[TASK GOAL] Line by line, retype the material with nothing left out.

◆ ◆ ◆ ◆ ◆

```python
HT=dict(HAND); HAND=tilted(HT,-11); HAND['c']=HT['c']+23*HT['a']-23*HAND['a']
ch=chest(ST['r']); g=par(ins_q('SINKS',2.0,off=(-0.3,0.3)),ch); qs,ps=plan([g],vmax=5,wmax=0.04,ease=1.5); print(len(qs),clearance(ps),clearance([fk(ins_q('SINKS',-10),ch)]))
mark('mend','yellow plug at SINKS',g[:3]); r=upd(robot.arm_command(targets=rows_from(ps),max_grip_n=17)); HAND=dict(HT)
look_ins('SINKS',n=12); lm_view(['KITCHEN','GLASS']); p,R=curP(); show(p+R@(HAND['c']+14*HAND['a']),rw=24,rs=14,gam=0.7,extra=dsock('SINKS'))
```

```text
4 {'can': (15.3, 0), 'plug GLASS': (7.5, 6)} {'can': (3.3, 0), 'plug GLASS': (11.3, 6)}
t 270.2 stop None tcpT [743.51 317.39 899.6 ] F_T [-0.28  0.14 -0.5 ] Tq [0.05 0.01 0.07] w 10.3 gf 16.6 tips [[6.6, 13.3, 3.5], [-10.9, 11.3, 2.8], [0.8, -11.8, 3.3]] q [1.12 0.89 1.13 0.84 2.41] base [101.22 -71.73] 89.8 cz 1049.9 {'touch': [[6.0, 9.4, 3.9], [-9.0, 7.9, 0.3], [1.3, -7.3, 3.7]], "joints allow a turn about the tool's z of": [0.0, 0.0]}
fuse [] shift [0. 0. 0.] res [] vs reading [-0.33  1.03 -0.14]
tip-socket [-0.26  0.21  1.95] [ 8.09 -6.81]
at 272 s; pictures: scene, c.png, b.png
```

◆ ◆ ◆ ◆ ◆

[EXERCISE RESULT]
```python
HT=dict(HAND); HAND=tilted(HT,-11); HAND['c']=HT['c']+23*HT['a']-23*HAND['a']
ch=chest(ST['r']); g=par(ins_q('SINKS',2.0,off=(-0.3,0.3)),ch); qs,ps=plan([g],vmax=5,wmax=0.04,ease=1.5); print(len(qs),clearance(ps),clearance([fk(ins_q('SINKS',-10),ch)]))
mark('mend','yellow plug at SINKS',g[:3]); r=upd(robot.arm_command(targets=rows_from(ps),max_grip_n=17)); HAND=dict(HT)
look_ins('SINKS',n=12); lm_view(['KITCHEN','GLASS']); p,R=curP(); show(p+R@(HAND['c']+14*HAND['a']),rw=24,rs=14,gam=0.7,extra=dsock('SINKS'))
```

```text
4 {'can': (15.3, 0), 'plug GLASS': (7.5, 6)} {'can': (3.3, 0), 'plug GLASS': (11.3, 6)}
t 270.2 stop None tcpT [743.51 317.39 899.6 ] F_T [-0.28  0.14 -0.5 ] Tq [0.05 0.01 0.07] w 10.3 gf 16.6 tips [[6.6, 13.3, 3.5], [-10.9, 11.3, 2.8], [0.8, -11.8, 3.3]] q [1.12 0.89 1.13 0.84 2.41] base [101.22 -71.73] 89.8 cz 1049.9 {'touch': [[6.0, 9.4, 3.9], [-9.0, 7.9, 0.3], [1.3, -7.3, 3.7]], "joints allow a turn about the tool's z of": [0.0, 0.0]}
fuse [] shift [0. 0. 0.] res [] vs reading [-0.33  1.03 -0.14]
tip-socket [-0.26  0.21  1.95] [ 8.09 -6.81]
at 272 s; pictures: scene, c.png, b.png
```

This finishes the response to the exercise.